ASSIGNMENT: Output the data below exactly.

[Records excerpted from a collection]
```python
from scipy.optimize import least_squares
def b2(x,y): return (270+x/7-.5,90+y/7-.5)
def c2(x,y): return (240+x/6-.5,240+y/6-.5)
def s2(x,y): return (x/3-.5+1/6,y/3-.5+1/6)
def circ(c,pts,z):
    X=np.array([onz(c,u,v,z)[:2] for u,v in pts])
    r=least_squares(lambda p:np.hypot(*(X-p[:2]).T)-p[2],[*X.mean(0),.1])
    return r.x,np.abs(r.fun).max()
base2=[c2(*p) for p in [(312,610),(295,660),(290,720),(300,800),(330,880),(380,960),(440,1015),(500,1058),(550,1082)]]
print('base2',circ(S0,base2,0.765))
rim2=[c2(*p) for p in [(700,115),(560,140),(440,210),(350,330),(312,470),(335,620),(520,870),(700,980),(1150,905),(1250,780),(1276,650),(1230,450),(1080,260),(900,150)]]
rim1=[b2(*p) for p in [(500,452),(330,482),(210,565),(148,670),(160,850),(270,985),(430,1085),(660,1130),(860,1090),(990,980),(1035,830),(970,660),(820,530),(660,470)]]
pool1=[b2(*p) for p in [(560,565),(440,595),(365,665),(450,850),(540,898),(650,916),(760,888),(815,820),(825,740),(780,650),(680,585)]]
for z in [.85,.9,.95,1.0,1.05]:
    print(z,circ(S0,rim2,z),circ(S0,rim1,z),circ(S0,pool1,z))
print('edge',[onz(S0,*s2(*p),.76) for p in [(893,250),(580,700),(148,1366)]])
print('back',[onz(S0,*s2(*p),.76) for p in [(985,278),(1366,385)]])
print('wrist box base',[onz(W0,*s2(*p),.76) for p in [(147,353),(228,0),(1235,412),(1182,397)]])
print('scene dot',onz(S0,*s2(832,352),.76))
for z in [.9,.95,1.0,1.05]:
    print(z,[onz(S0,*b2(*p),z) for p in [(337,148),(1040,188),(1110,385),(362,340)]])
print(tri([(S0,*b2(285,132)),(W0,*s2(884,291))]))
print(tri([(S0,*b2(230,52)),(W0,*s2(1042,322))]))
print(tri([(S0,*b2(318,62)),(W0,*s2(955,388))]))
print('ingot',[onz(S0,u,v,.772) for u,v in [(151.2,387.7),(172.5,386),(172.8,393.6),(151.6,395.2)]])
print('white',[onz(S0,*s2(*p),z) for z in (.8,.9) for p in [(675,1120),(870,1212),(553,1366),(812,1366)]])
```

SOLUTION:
```python
from scipy.optimize import least_squares
def b2(x,y): return (270+x/7-.5,90+y/7-.5)
def c2(x,y): return (240+x/6-.5,240+y/6-.5)
def s2(x,y): return (x/3-.5+1/6,y/3-.5+1/6)
def circ(c,pts,z):
    X=np.array([onz(c,u,v,z)[:2] for u,v in pts])
    r=least_squares(lambda p:np.hypot(*(X-p[:2]).T)-p[2],[*X.mean(0),.1])
    return r.x,np.abs(r.fun).max()
base2=[c2(*p) for p in [(312,610),(295,660),(290,720),(300,800),(330,880),(380,960),(440,1015),(500,1058),(550,1082)]]
print('base2',circ(S0,base2,0.765))
rim2=[c2(*p) for p in [(700,115),(560,140),(440,210),(350,330),(312,470),(335,620),(520,870),(700,980),(1150,905),(1250,780),(1276,650),(1230,450),(1080,260),(900,150)]]
rim1=[b2(*p) for p in [(500,452),(330,482),(210,565),(148,670),(160,850),(270,985),(430,1085),(660,1130),(860,1090),(990,980),(1035,830),(970,660),(820,530),(660,470)]]
pool1=[b2(*p) for p in [(560,565),(440,595),(365,665),(450,850),(540,898),(650,916),(760,888),(815,820),(825,740),(780,650),(680,585)]]
for z in [.85,.9,.95,1.0,1.05]:
    print(z,circ(S0,rim2,z),circ(S0,rim1,z),circ(S0,pool1,z))
print('edge',[onz(S0,*s2(*p),.76) for p in [(893,250),(580,700),(148,1366)]])
print('back',[onz(S0,*s2(*p),.76) for p in [(985,278),(1366,385)]])
print('wrist box base',[onz(W0,*s2(*p),.76) for p in [(147,353),(228,0),(1235,412),(1182,397)]])
print('scene dot',onz(S0,*s2(832,352),.76))
for z in [.9,.95,1.0,1.05]:
    print(z,[onz(S0,*b2(*p),z) for p in [(337,148),(1040,188),(1110,385),(362,340)]])
print(tri([(S0,*b2(285,132)),(W0,*s2(884,291))]))
print(tri([(S0,*b2(230,52)),(W0,*s2(1042,322))]))
print(tri([(S0,*b2(318,62)),(W0,*s2(955,388))]))
print('ingot',[onz(S0,u,v,.772) for u,v in [(151.2,387.7),(172.5,386),(172.8,393.6),(151.6,395.2)]])
print('white',[onz(S0,*s2(*p),z) for z in (.8,.9) for p in [(675,1120),(870,1212),(553,1366),(812,1366)]])
```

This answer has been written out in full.